EU poised to block Iceland’s mackerel landings
Iceland’s mackerel landings may be blocked from entering European Union ports, as the dispute over quotas is set to intensify.
Participants in the European Economic Area (EEA) — comprising the 27 EU member states plus Norway, Iceland and Lichtenstein — will meet on Friday to decide on a ban.
According to Scottish MEP Struan Stevenson, a member of the European Parliament’s fisheries committee, EU Fisheries Commissioner Maria Damanaki will inform the EEA that the EU is poised to block all mackerel landings into EU ports from Icelandic vessels.

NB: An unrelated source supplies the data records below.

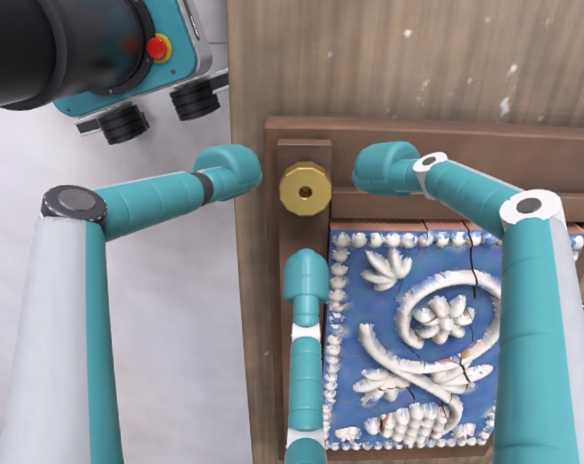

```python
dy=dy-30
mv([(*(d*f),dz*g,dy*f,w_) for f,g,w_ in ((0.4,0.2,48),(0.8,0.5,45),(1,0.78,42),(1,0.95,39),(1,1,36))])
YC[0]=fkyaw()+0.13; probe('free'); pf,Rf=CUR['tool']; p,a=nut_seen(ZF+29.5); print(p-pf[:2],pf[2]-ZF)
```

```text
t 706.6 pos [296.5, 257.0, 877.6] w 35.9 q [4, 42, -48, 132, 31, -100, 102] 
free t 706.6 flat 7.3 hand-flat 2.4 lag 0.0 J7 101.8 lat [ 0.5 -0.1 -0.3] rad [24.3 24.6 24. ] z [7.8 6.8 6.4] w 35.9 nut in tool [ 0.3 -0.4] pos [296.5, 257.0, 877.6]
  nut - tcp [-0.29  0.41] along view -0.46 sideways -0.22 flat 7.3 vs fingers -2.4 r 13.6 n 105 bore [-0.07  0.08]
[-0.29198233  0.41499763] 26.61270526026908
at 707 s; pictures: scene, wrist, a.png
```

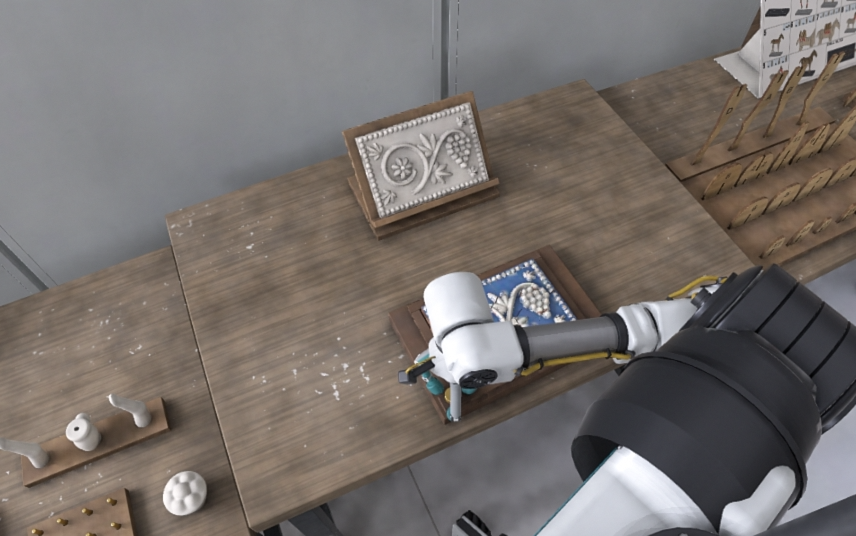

“The blockade of our ports to Iceland’s pelagic fleet will take immediate effect following tomorrow’s meeting of the EEA joint committee,” Stevenson declared in a statement on Thursday.
But Damanaki’s spokesperson clarified to SeafoodSource on Thursday that while the ban will be on the agenda of the EEA joint committee on Friday, the date of implementation has yet to be confirmed.
In mid-2010, Iceland and the Faeroe Islands sparked fury among Scottish fishermen after setting unilateral mackerel quotas far higher than catches in previous years. The Faeroes set its 2010 mackerel quota at 85,000 metric tons, more than three times the 2009 quota, while Iceland targeted 130,000 metric tons of mackerel last year. The entire EU mackerel quota for 2010 came in at 130,000 metric tons.
For years, the EU, Norway and the Faeroes have cooperated with a unified mackerel quota set and distributed between all three. Until recently, Iceland hardly fished for mackerel in its 200-mile exclusive economic zone. However, a considerable increase in the mackerel stock in northern waters, which some scientists attribute to climate change and rising ocean temperatures, led the Icelandic and Faroese governments to boost their mackerel quotas considerably.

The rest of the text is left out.